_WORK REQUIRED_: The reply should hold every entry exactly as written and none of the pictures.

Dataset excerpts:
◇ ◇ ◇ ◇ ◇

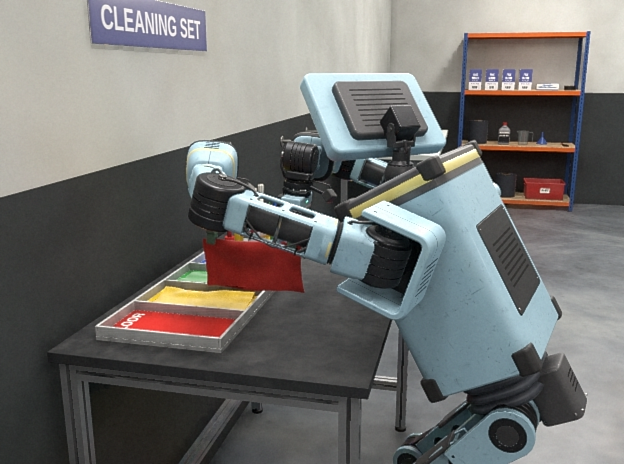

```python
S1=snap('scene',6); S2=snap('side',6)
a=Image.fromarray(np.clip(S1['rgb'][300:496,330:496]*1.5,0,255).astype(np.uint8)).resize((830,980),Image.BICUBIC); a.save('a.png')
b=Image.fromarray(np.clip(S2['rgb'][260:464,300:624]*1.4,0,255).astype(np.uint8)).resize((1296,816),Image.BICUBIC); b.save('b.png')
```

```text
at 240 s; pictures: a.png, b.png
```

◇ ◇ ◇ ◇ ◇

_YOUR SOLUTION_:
```python
S1=snap('scene',6); S2=snap('side',6)
a=Image.fromarray(np.clip(S1['rgb'][300:496,330:496]*1.5,0,255).astype(np.uint8)).resize((830,980),Image.BICUBIC); a.save('a.png')
b=Image.fromarray(np.clip(S2['rgb'][260:464,300:624]*1.4,0,255).astype(np.uint8)).resize((1296,816),Image.BICUBIC); b.save('b.png')
```

```text
at 240 s; pictures: a.png, b.png
```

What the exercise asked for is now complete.